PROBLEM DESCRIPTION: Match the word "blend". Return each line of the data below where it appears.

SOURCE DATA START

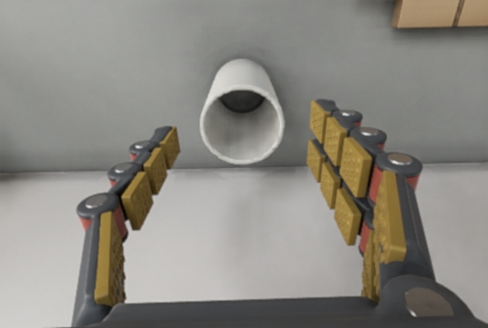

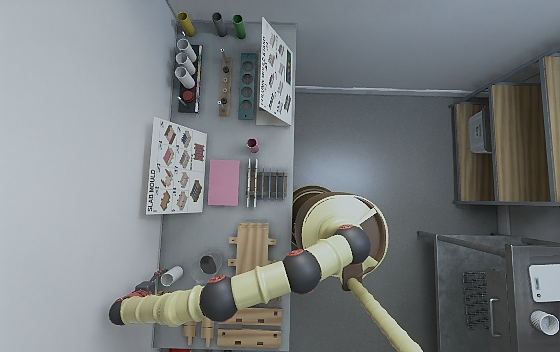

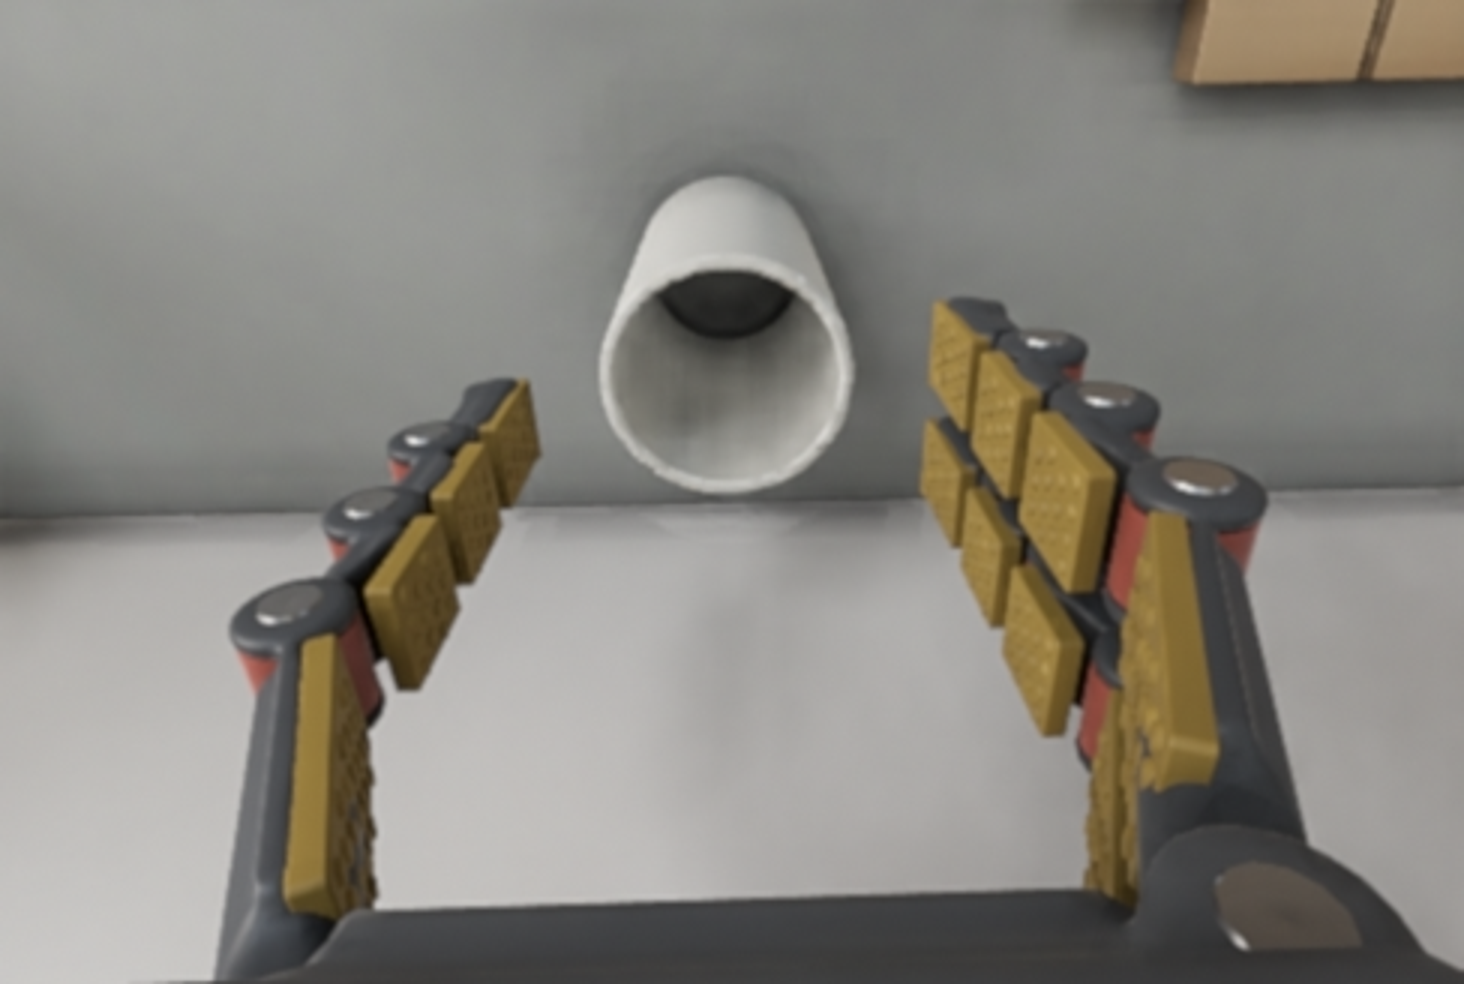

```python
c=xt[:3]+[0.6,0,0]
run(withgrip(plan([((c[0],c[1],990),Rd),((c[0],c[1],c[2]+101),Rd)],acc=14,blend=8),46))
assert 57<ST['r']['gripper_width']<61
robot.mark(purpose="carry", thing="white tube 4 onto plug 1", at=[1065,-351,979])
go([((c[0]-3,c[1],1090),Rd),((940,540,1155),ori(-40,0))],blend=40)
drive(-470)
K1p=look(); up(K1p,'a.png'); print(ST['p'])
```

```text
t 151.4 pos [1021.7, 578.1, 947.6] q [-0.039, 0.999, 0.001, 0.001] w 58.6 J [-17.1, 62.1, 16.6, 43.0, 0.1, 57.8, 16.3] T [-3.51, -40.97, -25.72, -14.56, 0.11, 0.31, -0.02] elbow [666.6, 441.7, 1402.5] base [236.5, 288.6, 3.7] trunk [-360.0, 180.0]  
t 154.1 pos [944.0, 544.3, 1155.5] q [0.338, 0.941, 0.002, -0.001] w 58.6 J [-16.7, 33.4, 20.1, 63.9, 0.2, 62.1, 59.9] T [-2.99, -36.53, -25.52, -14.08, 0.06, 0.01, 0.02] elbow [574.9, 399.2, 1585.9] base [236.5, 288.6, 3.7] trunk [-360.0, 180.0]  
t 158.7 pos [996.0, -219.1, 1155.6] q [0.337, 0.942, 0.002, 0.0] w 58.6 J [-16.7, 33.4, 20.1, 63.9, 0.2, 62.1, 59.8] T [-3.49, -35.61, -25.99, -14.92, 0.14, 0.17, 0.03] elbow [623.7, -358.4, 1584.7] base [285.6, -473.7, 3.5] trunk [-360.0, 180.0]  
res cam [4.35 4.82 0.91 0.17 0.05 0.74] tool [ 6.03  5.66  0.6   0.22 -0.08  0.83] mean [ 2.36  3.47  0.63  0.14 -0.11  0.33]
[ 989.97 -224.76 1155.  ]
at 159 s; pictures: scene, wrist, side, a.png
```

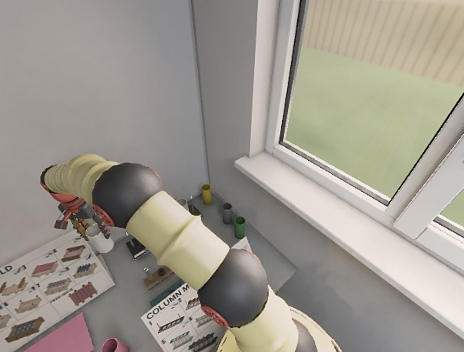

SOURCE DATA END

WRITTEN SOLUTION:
run(withgrip(plan([((c[0],c[1],990),Rd),((c[0],c[1],c[2]+101),Rd)],acc=14,blend=8),46))
go([((c[0]-3,c[1],1090),Rd),((940,540,1155),ori(-40,0))],blend=40)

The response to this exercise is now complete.